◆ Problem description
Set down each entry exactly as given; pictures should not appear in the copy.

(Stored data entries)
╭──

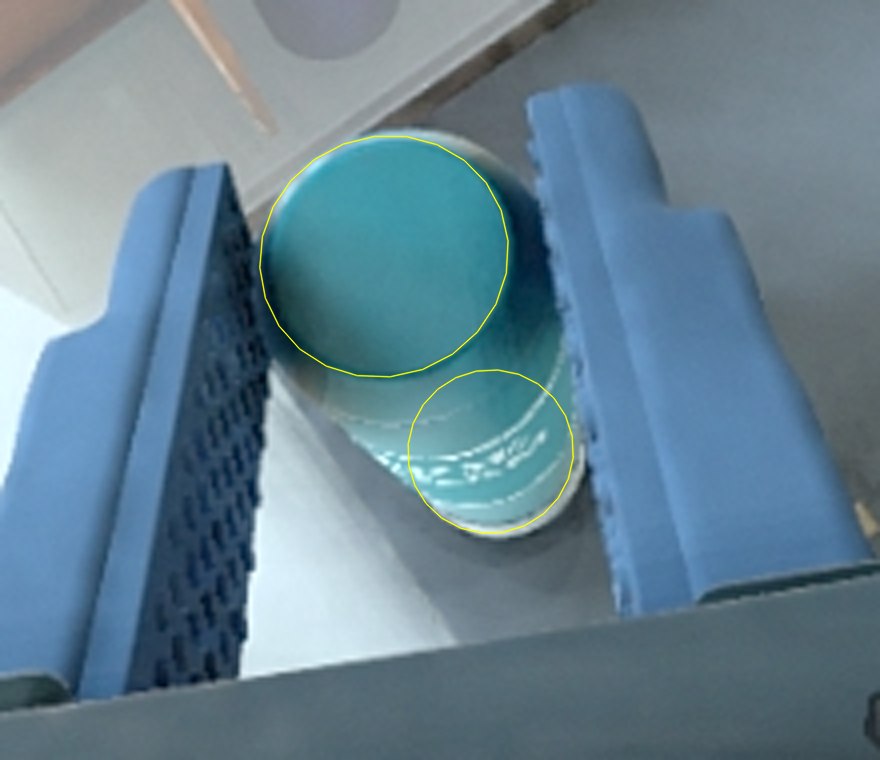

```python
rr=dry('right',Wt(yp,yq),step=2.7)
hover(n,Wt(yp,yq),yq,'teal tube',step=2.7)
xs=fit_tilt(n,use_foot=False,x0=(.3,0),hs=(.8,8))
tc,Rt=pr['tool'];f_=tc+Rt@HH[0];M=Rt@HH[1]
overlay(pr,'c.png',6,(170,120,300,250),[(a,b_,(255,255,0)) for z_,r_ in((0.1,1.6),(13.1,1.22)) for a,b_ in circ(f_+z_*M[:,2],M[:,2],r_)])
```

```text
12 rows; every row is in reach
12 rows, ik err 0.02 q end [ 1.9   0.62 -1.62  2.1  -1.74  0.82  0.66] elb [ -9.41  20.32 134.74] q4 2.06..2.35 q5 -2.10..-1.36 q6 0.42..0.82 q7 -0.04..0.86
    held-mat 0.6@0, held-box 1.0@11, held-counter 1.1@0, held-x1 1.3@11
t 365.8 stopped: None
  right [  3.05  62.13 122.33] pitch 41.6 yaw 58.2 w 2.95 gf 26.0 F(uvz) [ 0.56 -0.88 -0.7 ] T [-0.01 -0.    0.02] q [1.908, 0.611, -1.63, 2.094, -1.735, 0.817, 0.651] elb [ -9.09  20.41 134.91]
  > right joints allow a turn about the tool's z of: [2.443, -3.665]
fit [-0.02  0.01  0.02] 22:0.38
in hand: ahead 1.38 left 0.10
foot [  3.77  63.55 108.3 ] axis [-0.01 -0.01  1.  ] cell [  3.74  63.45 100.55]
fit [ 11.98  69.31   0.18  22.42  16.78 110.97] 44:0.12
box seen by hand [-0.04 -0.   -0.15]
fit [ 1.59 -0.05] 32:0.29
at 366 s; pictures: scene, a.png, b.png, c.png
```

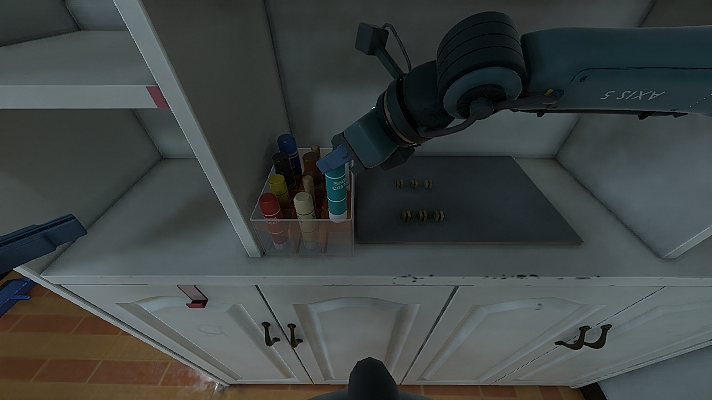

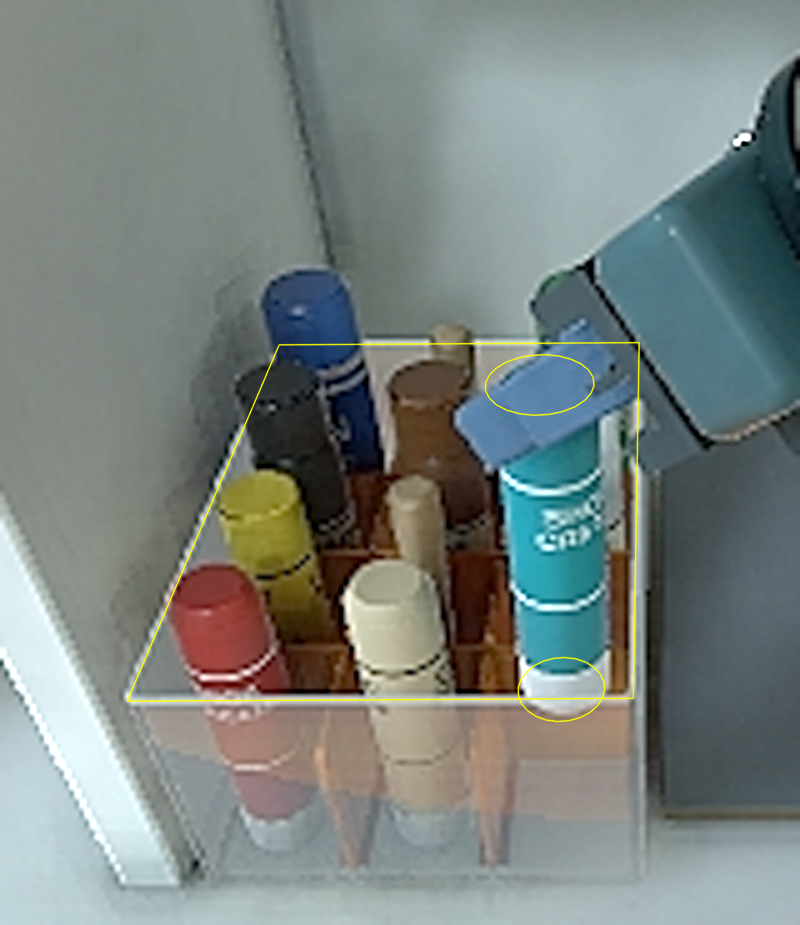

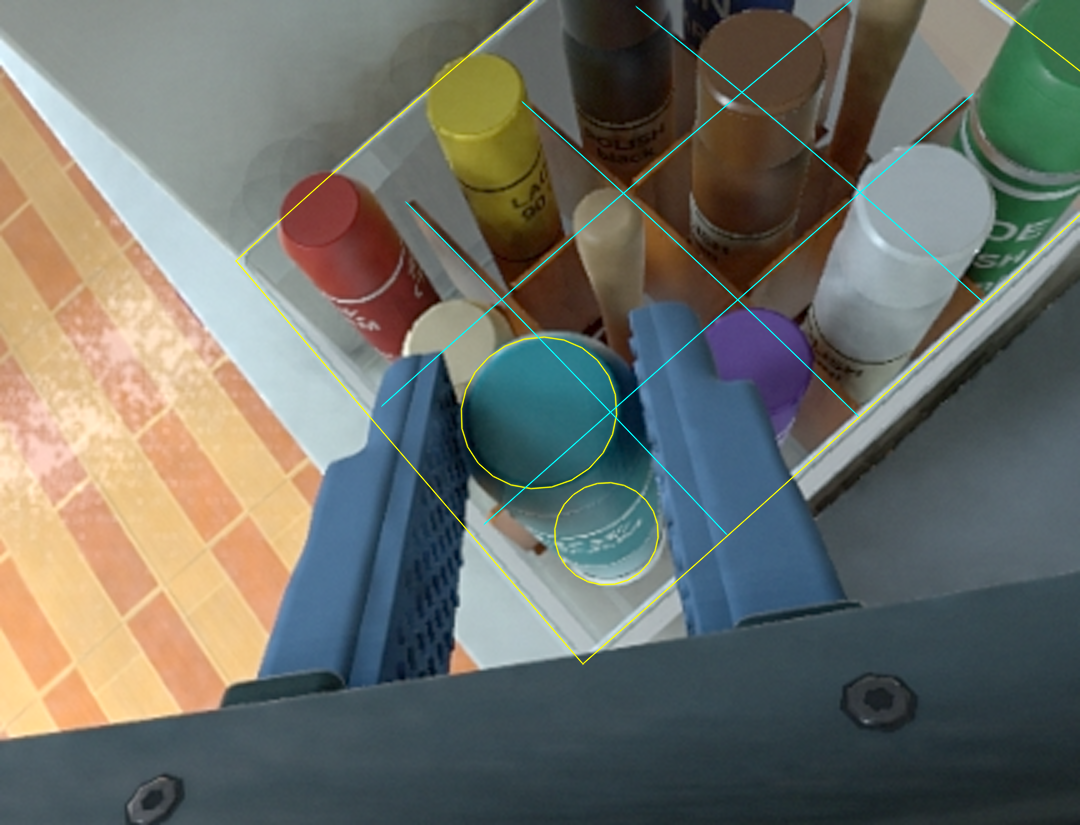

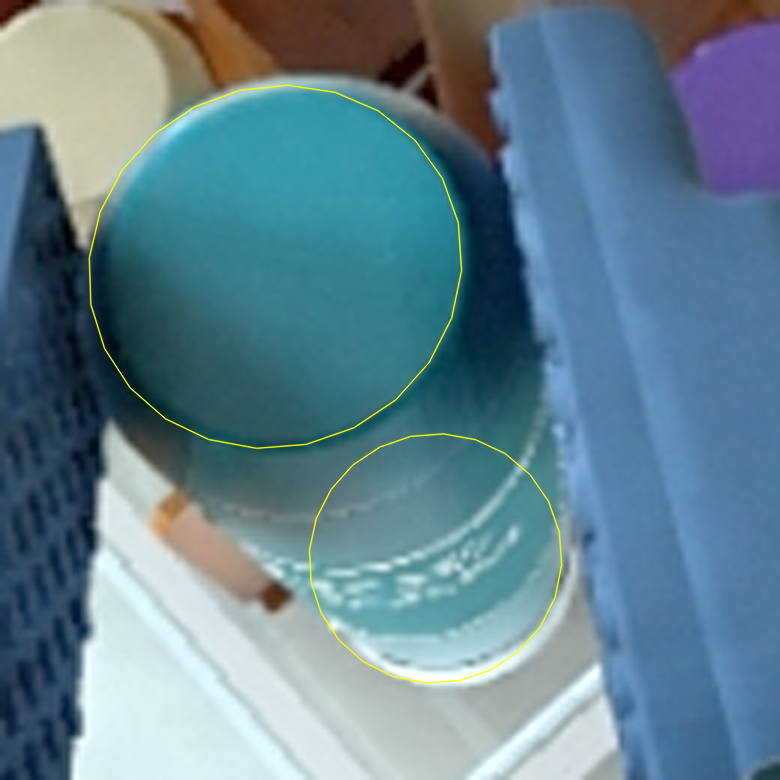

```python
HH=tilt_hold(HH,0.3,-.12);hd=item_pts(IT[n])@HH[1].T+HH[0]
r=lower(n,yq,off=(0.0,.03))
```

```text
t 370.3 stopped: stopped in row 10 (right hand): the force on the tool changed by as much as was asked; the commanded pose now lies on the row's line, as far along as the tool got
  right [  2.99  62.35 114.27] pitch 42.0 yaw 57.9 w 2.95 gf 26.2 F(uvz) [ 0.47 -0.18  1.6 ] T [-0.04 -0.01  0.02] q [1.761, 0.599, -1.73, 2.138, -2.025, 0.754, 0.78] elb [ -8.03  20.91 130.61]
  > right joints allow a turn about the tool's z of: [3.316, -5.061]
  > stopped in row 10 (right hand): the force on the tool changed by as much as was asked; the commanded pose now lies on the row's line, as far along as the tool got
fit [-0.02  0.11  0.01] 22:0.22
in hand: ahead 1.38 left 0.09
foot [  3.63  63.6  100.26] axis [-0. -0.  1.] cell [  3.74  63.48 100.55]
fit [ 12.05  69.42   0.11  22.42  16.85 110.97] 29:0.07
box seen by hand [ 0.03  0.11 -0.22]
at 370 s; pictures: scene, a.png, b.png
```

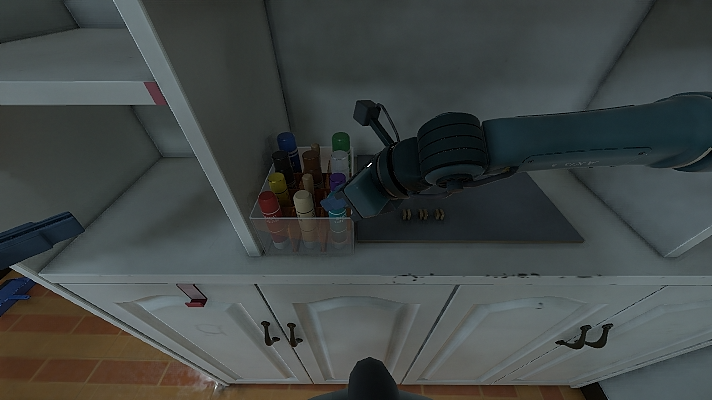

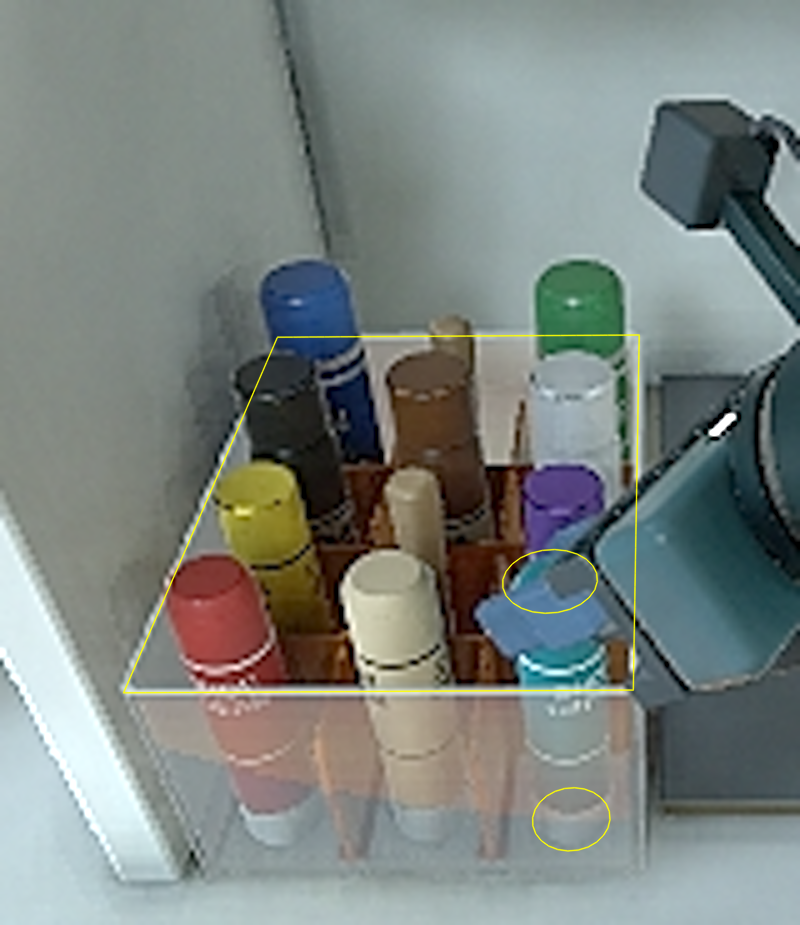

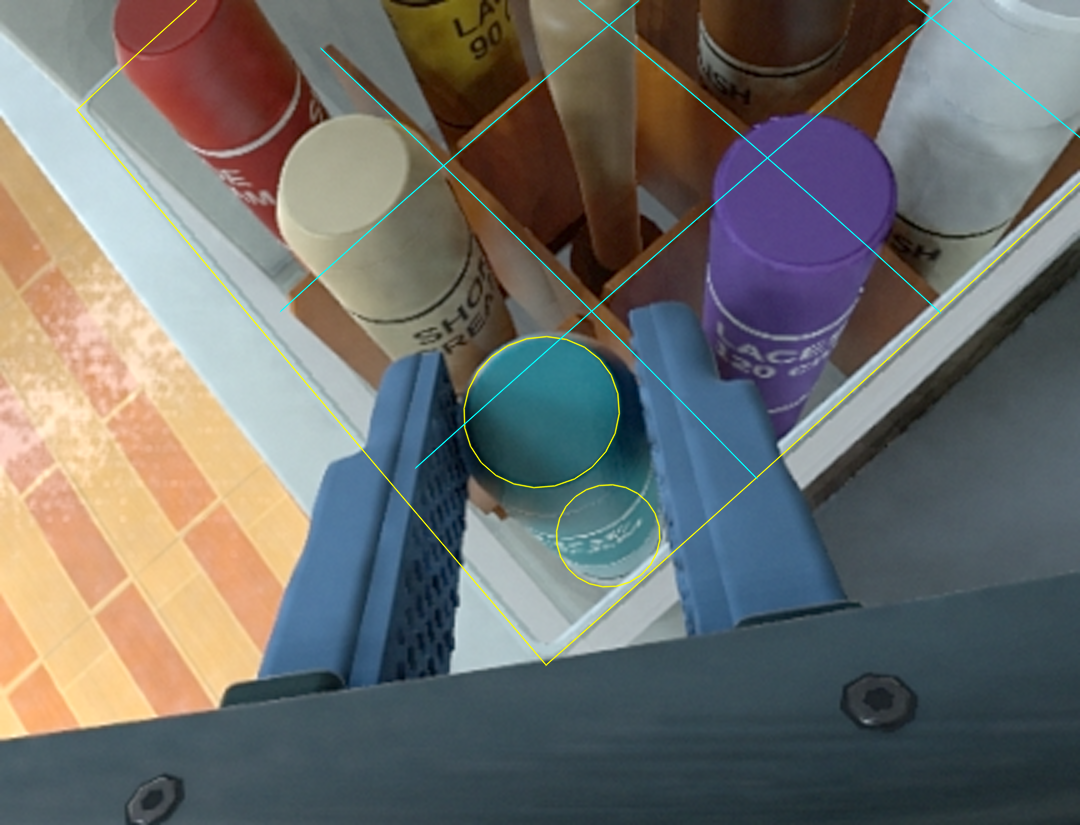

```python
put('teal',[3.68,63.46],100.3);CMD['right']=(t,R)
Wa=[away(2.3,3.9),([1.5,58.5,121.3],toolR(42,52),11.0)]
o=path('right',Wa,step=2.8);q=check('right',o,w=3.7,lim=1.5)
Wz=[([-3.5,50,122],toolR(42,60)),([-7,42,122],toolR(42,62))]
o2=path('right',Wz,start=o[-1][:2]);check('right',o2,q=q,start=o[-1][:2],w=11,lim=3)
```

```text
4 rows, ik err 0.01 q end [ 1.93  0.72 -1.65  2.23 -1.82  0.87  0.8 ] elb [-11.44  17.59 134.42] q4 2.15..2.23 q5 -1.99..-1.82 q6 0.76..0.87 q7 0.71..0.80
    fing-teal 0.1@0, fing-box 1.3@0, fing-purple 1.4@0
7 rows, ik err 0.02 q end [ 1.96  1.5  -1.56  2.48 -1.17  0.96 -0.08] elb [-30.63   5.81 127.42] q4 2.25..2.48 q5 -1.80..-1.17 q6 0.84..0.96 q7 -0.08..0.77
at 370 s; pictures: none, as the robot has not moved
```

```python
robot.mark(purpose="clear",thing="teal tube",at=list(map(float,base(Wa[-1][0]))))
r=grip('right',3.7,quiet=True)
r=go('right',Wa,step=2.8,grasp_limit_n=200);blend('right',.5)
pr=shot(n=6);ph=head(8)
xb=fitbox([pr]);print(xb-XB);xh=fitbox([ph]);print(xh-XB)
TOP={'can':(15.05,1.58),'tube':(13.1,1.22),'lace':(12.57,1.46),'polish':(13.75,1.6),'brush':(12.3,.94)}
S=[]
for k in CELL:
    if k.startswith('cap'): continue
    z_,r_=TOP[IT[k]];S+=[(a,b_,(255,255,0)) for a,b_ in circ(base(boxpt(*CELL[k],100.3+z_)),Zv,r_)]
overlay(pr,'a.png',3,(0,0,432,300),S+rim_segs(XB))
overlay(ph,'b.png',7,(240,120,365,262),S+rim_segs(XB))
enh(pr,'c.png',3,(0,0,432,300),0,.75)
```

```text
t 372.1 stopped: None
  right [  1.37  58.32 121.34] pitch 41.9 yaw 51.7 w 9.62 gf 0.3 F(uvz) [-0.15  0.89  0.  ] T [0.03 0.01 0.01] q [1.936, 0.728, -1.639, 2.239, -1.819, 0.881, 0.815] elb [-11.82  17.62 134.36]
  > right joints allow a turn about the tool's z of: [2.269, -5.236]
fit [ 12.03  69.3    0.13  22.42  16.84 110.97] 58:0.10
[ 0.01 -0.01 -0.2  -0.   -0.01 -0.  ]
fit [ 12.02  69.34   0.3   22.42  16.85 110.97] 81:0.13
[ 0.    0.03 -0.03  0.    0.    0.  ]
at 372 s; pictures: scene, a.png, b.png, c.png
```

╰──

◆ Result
```python
rr=dry('right',Wt(yp,yq),step=2.7)
hover(n,Wt(yp,yq),yq,'teal tube',step=2.7)
xs=fit_tilt(n,use_foot=False,x0=(.3,0),hs=(.8,8))
tc,Rt=pr['tool'];f_=tc+Rt@HH[0];M=Rt@HH[1]
overlay(pr,'c.png',6,(170,120,300,250),[(a,b_,(255,255,0)) for z_,r_ in((0.1,1.6),(13.1,1.22)) for a,b_ in circ(f_+z_*M[:,2],M[:,2],r_)])
```

```text
12 rows; every row is in reach
12 rows, ik err 0.02 q end [ 1.9   0.62 -1.62  2.1  -1.74  0.82  0.66] elb [ -9.41  20.32 134.74] q4 2.06..2.35 q5 -2.10..-1.36 q6 0.42..0.82 q7 -0.04..0.86
    held-mat 0.6@0, held-box 1.0@11, held-counter 1.1@0, held-x1 1.3@11
t 365.8 stopped: None
  right [  3.05  62.13 122.33] pitch 41.6 yaw 58.2 w 2.95 gf 26.0 F(uvz) [ 0.56 -0.88 -0.7 ] T [-0.01 -0.    0.02] q [1.908, 0.611, -1.63, 2.094, -1.735, 0.817, 0.651] elb [ -9.09  20.41 134.91]
  > right joints allow a turn about the tool's z of: [2.443, -3.665]
fit [-0.02  0.01  0.02] 22:0.38
in hand: ahead 1.38 left 0.10
foot [  3.77  63.55 108.3 ] axis [-0.01 -0.01  1.  ] cell [  3.74  63.45 100.55]
fit [ 11.98  69.31   0.18  22.42  16.78 110.97] 44:0.12
box seen by hand [-0.04 -0.   -0.15]
fit [ 1.59 -0.05] 32:0.29
at 366 s; pictures: scene, a.png, b.png, c.png
```





```python
HH=tilt_hold(HH,0.3,-.12);hd=item_pts(IT[n])@HH[1].T+HH[0]
r=lower(n,yq,off=(0.0,.03))
```

```text
t 370.3 stopped: stopped in row 10 (right hand): the force on the tool changed by as much as was asked; the commanded pose now lies on the row's line, as far along as the tool got
  right [  2.99  62.35 114.27] pitch 42.0 yaw 57.9 w 2.95 gf 26.2 F(uvz) [ 0.47 -0.18  1.6 ] T [-0.04 -0.01  0.02] q [1.761, 0.599, -1.73, 2.138, -2.025, 0.754, 0.78] elb [ -8.03  20.91 130.61]
  > right joints allow a turn about the tool's z of: [3.316, -5.061]
  > stopped in row 10 (right hand): the force on the tool changed by as much as was asked; the commanded pose now lies on the row's line, as far along as the tool got
fit [-0.02  0.11  0.01] 22:0.22
in hand: ahead 1.38 left 0.09
foot [  3.63  63.6  100.26] axis [-0. -0.  1.] cell [  3.74  63.48 100.55]
fit [ 12.05  69.42   0.11  22.42  16.85 110.97] 29:0.07
box seen by hand [ 0.03  0.11 -0.22]
at 370 s; pictures: scene, a.png, b.png
```




```python
put('teal',[3.68,63.46],100.3);CMD['right']=(t,R)
Wa=[away(2.3,3.9),([1.5,58.5,121.3],toolR(42,52),11.0)]
o=path('right',Wa,step=2.8);q=check('right',o,w=3.7,lim=1.5)
Wz=[([-3.5,50,122],toolR(42,60)),([-7,42,122],toolR(42,62))]
o2=path('right',Wz,start=o[-1][:2]);check('right',o2,q=q,start=o[-1][:2],w=11,lim=3)
```

```text
4 rows, ik err 0.01 q end [ 1.93  0.72 -1.65  2.23 -1.82  0.87  0.8 ] elb [-11.44  17.59 134.42] q4 2.15..2.23 q5 -1.99..-1.82 q6 0.76..0.87 q7 0.71..0.80
    fing-teal 0.1@0, fing-box 1.3@0, fing-purple 1.4@0
7 rows, ik err 0.02 q end [ 1.96  1.5  -1.56  2.48 -1.17  0.96 -0.08] elb [-30.63   5.81 127.42] q4 2.25..2.48 q5 -1.80..-1.17 q6 0.84..0.96 q7 -0.08..0.77
at 370 s; pictures: none, as the robot has not moved
```

```python
robot.mark(purpose="clear",thing="teal tube",at=list(map(float,base(Wa[-1][0]))))
r=grip('right',3.7,quiet=True)
r=go('right',Wa,step=2.8,grasp_limit_n=200);blend('right',.5)
pr=shot(n=6);ph=head(8)
xb=fitbox([pr]);print(xb-XB);xh=fitbox([ph]);print(xh-XB)
TOP={'can':(15.05,1.58),'tube':(13.1,1.22),'lace':(12.57,1.46),'polish':(13.75,1.6),'brush':(12.3,.94)}
S=[]
for k in CELL:
    if k.startswith('cap'): continue
    z_,r_=TOP[IT[k]];S+=[(a,b_,(255,255,0)) for a,b_ in circ(base(boxpt(*CELL[k],100.3+z_)),Zv,r_)]
overlay(pr,'a.png',3,(0,0,432,300),S+rim_segs(XB))
overlay(ph,'b.png',7,(240,120,365,262),S+rim_segs(XB))
enh(pr,'c.png',3,(0,0,432,300),0,.75)
```

```text
t 372.1 stopped: None
  right [  1.37  58.32 121.34] pitch 41.9 yaw 51.7 w 9.62 gf 0.3 F(uvz) [-0.15  0.89  0.  ] T [0.03 0.01 0.01] q [1.936, 0.728, -1.639, 2.239, -1.819, 0.881, 0.815] elb [-11.82  17.62 134.36]
  > right joints allow a turn about the tool's z of: [2.269, -5.236]
fit [ 12.03  69.3    0.13  22.42  16.84 110.97] 58:0.10
[ 0.01 -0.01 -0.2  -0.   -0.01 -0.  ]
fit [ 12.02  69.34   0.3   22.42  16.85 110.97] 81:0.13
[ 0.    0.03 -0.03  0.    0.    0.  ]
at 372 s; pictures: scene, a.png, b.png, c.png
```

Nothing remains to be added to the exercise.